Dear Soccerwidow, i’ve tried out inflection point graphs for U/O2.5 goals using HO/AO and HO/AO range of (0.095-0.237) gave me results which look good for Germany BL 1 2016-15 season when back tested because all games ended in O2.5 goals. I think may be I made a mistake some how. Can I email you the table I used to check it out?
It seems, Odoo, that I misunderstood your previous question as you placed in an HDAFU Table article but referring to the Cluster Tables. Please ask any further questions re. Cluster Tables in the FAQ article: Frequently Asked Questions – Over Under Cluster Tables
In answer to your question… Do you know this article here? What are Inflection Points and their Use in System Betting It will probably provide you with the answer you’re looking for.

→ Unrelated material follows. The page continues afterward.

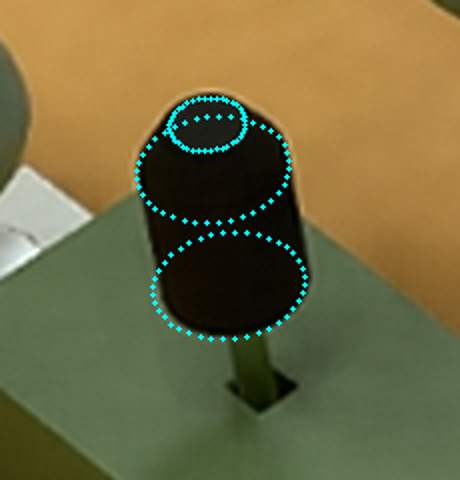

To answer your query shortly: No, it’s pretty unlikely that you made a mistake. Bookmakers adjust odds according to market pressure and expectations. So, if your backtesting shows good results then the future is likely to bring good results too. Just be very careful and adhere to a strict staking plan.
Dear Soccer widow, is it possible to get systems from HDAFU simulation table using quartiles in the IPHOAO section?
Dear Odoo, you can certainly try but to be honest, I do not know. This particular scenario I have not analysed and, therefore, I cannot say if it works or not. Sorry.
The Inflectionpoint HDAFU tables provide such a plethora of information and different angles that the quartile approach may be well worthwhile to explore.
Have a very Happy Xmas and good luck with your betting!
Hi? I’ve purchased the 2011-16 winter league campaign. I want to know how you compute the odds rank* column.
Hi Odoo,
Firstly, Excel can only cope with 200 markers for a graph.
The Inflection Points graph in your spreadsheet is powered by data from the Odds Rank column.
If you sort the data (rows 6:1833) by the odds column L (smallest to largest), you will see that the odds rank numbers in column B then line-up in batches from 1-200.
To assign the 200 groups of numbers it is merely a case of dividing the total number of data sets by 200. In this case, 1,828 matches divided by 200 provides roughly nine matches per batch (rank).
I hope this answers your question and helps you to understand how Excel graphs work.
Thanks for your question and all the best for now!